So last weekend, Bill Hybels tells our congregation, The Global Leadership Summit will be here at Willow this week, and reminds us to extend hospitality, to be friendly to our guests, strike up conversation.

And I think–yes. Wouldn’t it be great if we could even invite a few of the guests to our home for dinner?

I knew it was God stirring when my daughter suggested the same idea.

So I’m like–yes, God wants us to invite people to dinner. After I’ve been at a conference that ends at 5 p.m. So I put beef stew in the crock pot and pray.

So off we go, expecting God to bring us people to put around our table. I leave the beef stew cooking and we spend the day listening to the likes of Condoleezza Rice and other world-class leaders.

That morning, my daughter and I had shared our vision with my husband, the most extroverted one in the family. So halfway through the day, when he slips into the seat beside me just as a session starts and says, “I found some Canadians to bring to dinner!” I can only smile.

We ended up with another family of friends, and two complete strangers from a church in Alberta, Canada, at our table.

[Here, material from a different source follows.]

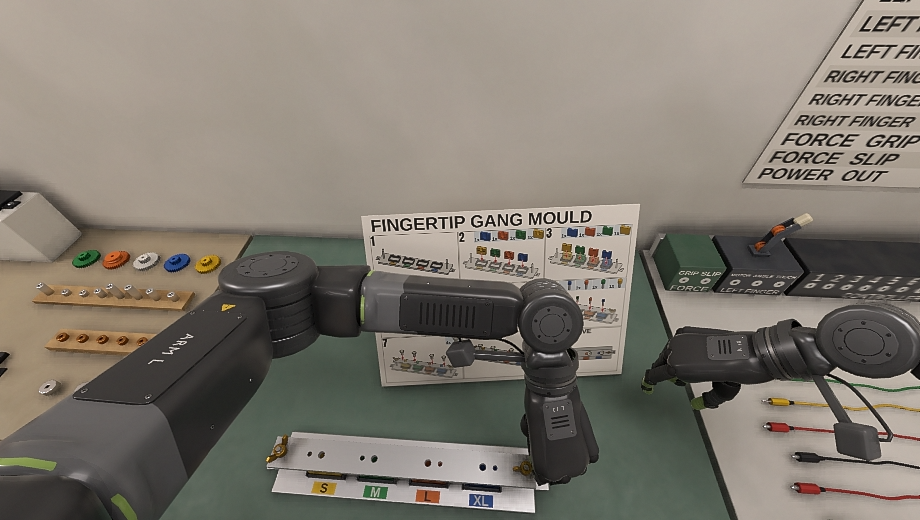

Except that now they are not strangers, but friends–Keith and Darren. We heard a bit of their stories, and they heard ours. We showed hospitality, and we were blessed.

We had a rich conversation, in which a variety of stories were told, and my friend Jane asked the kids–what did your parents do well? And my daughter gestured at this group of ten around our dining room table and said, “This.”  My family works together really well when we invite people to our home, and say, “There is room at the table for you.” My son, when we got home, noticed the strangers and simply raised his eyebrows at me. I said, “set the table.” My husband chatted in the family room with our guests, Jane made salad, I made noodles that would stretch our stew for a few into a dinner for ten.

There is always room at the table for strangers, because when you make room for strangers, Jesus comes. My kids are nearly grown. Melanie leaves for college in three weeks, and when she leaves, I hope she takes with her–“This.” A group of people around the table, and the knowledge that if someone else comes to the door, they are welcome , as well.

Logistically, it means cleaning out the crisper to make a huge salad, and adding broth and noodles to turn stew for four into dinner for ten, but it works. As our friend Jon commented, “it’s a loaves and fishes kind of thing.”

This is what my family does well, together. Each of us has gifts, individually. But hospitality is what we do well, and it works. To welcome people to my home, to my table, brings me joy.